Maria keeps the books for six small businesses around town. A flower shop, two restaurants, a hair salon, a guy who does drywall, and a small print shop. She is good at it, and she is busy, which is why she signed up for an AI bookkeeping assistant in the first place. It promised to sort expenses straight from the bank feeds and flag anything that looked off. For someone juggling six sets of books, that is real help.
She did her homework on the part that felt like homework. She read the pricing page twice, compared the monthly plans, picked the one that fit. The Terms of Service was fourteen pages and she opened it on her phone between two client calls, with a third client already texting. She scrolled, saw a wall of legal text, and clicked Agree. She had work to do. Most of us would have done the same thing.
Three months later an email arrived from the vendor. Friendly tone, big news: they had partnered with a “data intelligence firm.” She almost deleted it. Then she read a little further and her stomach dropped. As part of the standard terms she had agreed to, customer transaction data was being shared with their training partners. Customer transaction data. That was her clients’ money moving in and out of their accounts. The flower shop’s slow January. The restaurant owner who was behind on a supplier.

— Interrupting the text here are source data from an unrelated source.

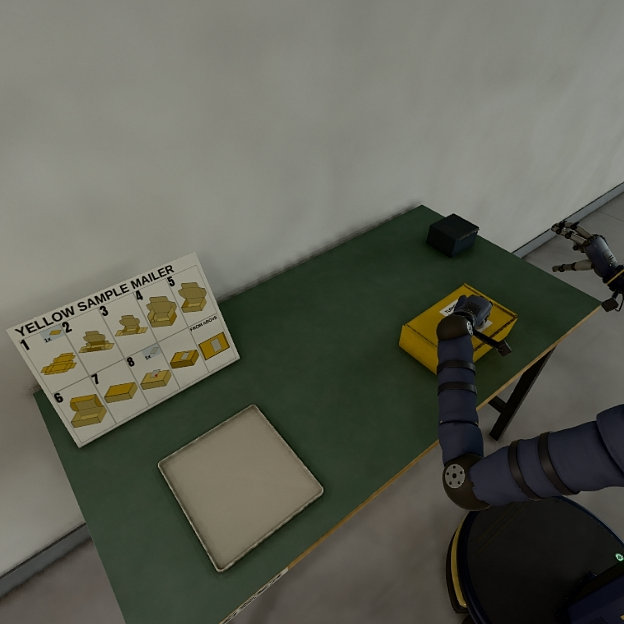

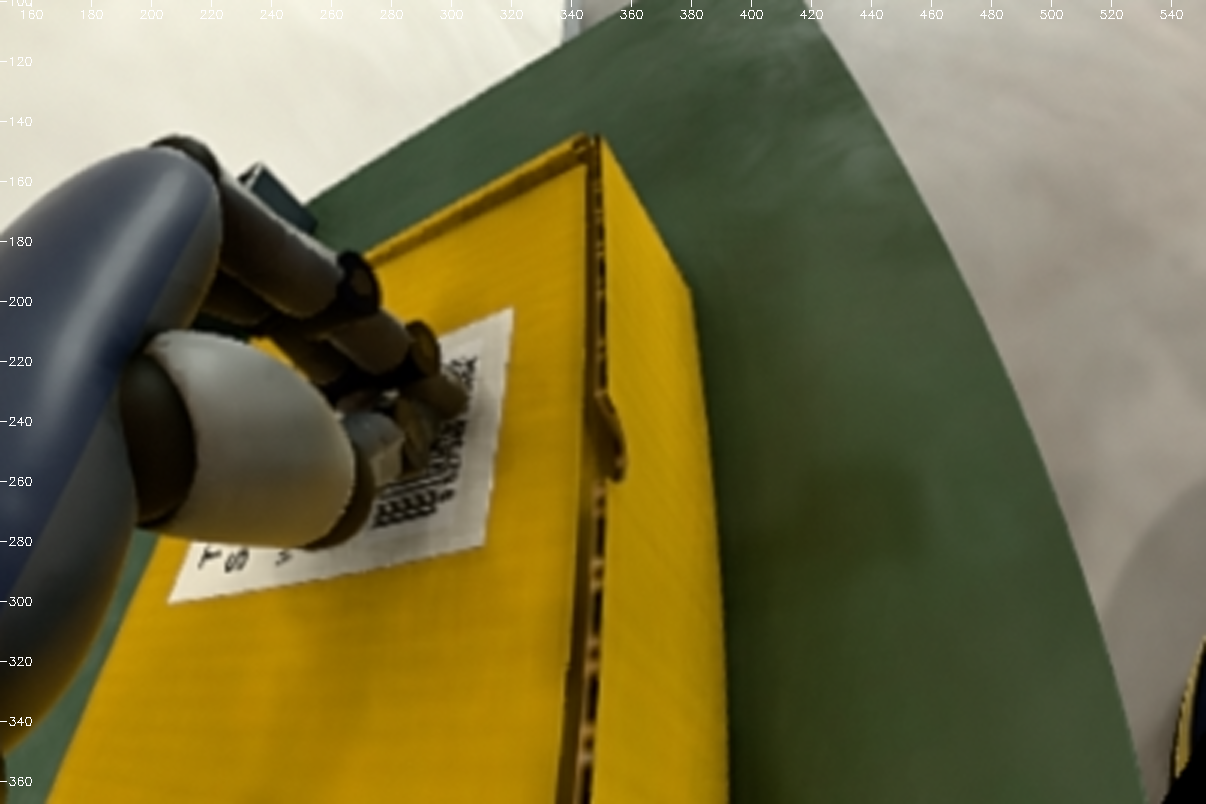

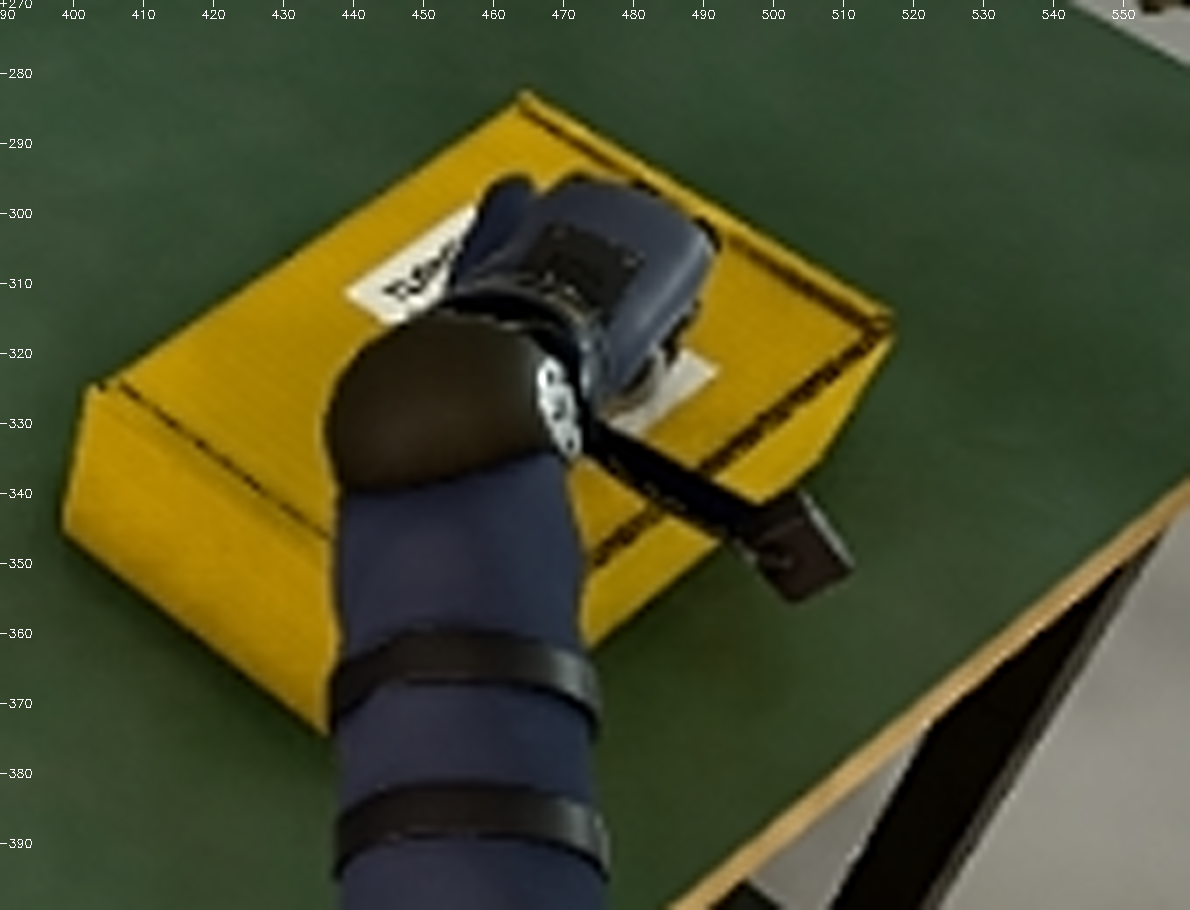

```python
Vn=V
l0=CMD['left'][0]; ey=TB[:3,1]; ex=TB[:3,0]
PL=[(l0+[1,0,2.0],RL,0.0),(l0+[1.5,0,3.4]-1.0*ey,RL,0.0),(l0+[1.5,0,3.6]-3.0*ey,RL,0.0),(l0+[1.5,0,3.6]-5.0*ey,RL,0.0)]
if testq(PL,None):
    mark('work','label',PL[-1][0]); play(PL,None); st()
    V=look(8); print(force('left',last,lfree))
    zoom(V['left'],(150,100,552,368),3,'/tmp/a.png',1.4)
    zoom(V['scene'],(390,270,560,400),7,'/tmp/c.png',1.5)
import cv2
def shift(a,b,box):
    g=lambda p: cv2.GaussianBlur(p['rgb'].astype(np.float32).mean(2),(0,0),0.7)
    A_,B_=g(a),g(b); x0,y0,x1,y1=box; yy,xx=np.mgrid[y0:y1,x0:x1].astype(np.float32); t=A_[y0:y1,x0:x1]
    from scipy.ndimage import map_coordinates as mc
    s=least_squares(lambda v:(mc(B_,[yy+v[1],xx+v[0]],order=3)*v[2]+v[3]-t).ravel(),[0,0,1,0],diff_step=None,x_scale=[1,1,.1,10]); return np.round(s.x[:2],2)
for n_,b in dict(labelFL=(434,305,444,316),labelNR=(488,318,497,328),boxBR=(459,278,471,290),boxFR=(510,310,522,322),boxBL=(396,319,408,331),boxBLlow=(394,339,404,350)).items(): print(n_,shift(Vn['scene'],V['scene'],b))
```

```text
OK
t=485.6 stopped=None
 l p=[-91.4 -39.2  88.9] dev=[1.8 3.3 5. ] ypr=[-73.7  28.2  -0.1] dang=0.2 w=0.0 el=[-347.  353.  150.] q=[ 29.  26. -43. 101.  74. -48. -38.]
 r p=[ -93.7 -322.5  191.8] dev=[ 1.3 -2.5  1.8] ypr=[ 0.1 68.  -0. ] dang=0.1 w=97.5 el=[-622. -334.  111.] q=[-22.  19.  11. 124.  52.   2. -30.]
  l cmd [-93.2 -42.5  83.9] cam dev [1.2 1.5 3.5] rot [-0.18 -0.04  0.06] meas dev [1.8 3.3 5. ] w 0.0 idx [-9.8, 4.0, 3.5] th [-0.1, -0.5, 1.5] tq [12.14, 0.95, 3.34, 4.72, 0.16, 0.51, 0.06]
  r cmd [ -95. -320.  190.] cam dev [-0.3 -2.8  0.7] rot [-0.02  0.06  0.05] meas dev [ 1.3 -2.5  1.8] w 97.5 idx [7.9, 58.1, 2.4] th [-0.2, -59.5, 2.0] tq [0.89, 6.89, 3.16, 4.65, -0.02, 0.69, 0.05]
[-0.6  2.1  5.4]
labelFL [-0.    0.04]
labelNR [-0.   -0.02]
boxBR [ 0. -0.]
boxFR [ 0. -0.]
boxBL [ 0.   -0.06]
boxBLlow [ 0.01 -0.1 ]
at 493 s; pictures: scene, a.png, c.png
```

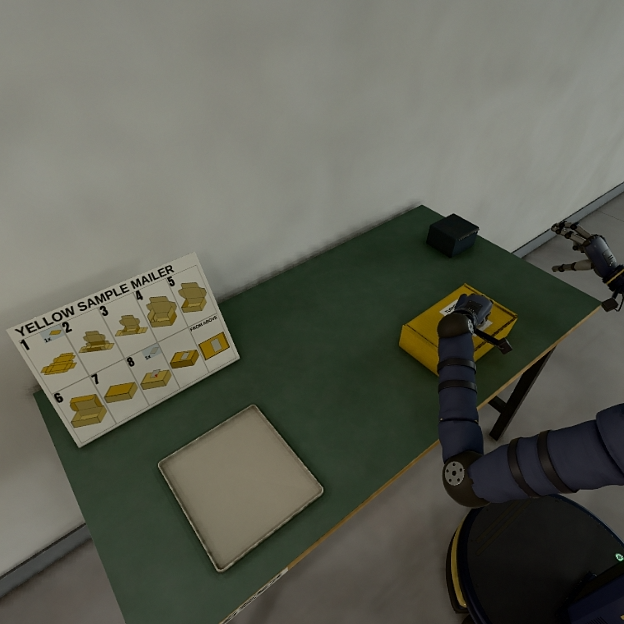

The phone calls nobody wants to make
She had to call all six clients and tell them what happened. Those are not fun calls. “Hi, remember that tool I mentioned? It turns out the company I trusted with your numbers has been sharing them, and I didn’t catch it.” Five of them understood. One did not, and Maria does not blame him. He moved his books somewhere else. She lost a client she had worked with for four years, over fourteen pages she scrolled past in a parking lot.
Here is the part worth slowing down for. Maria did nothing reckless. She did not fall for a scam or click a bad link. She skipped the terms, which is the single most normal thing a busy person does online. The catch is that AI tools are a little different from the apps we are used to. When a tool connects to your bank feed, your customer list, or your email, the terms are not just legal throat-clearing. They are describing what the tool is allowed to do with the actual information you are handing it. That is a different kind of agreement, and it deserves a different kind of attention.
Five minutes, three things
You do not need a lawyer for this, and you do not need to read all fourteen pages. You need to find three answers, and the terms document will hand them to you if you know what to look for. On a computer you press Ctrl and F (Command and F on a Mac) to search the page for a word. On a phone, most browsers have a “Find on page” option in the menu. Here is what to search for.
First, search the Terms of Service or Privacy Policy for the word training. You are looking for whether your data gets used to improve the AI. Some tools say plainly that they do not train on your data. Others say they can. Neither answer is automatically a dealbreaker, but you want to know which one you are getting before your clients’ numbers are part of it.
Second, search for third party, and try data sharing too. This tells you who else can see your information besides the company you signed up with. Maria’s “data intelligence firm” was sitting right there in this section the whole time. If a tool shares with partners, it will usually say so here.
Third, find the part about cancellation. The question that matters is not just how to quit, it is what happens to your data after you do. Some tools delete everything when you ask. Others hold onto it indefinitely, which means leaving the service does not mean leaving with your information. Search for “cancel,” “delete,” or “retain” and read the few sentences around each.
That is the whole job. Ten minutes, maybe less once you have done it a couple of times. Think of it like reading the label before you buy a jar of pasta sauce. You are not studying food science, you are just checking three things: what is in it, where it came from, and whether it is going to sit well with you. The label is right there on the jar. Most of the time we read it in a few seconds and move on.
If you search for those three words and cannot find a clear answer, that is useful information by itself. It means you should email the vendor and ask before you connect anything real. “Do you use my data to train your AI, do you share it with anyone, and what happens to it if I cancel?” A company that handles your data responsibly will answer plainly. One that dodges the question has told you something too.
Maria still uses an AI assistant for the books. A different one. The first thing she did before signing up was press Ctrl and F.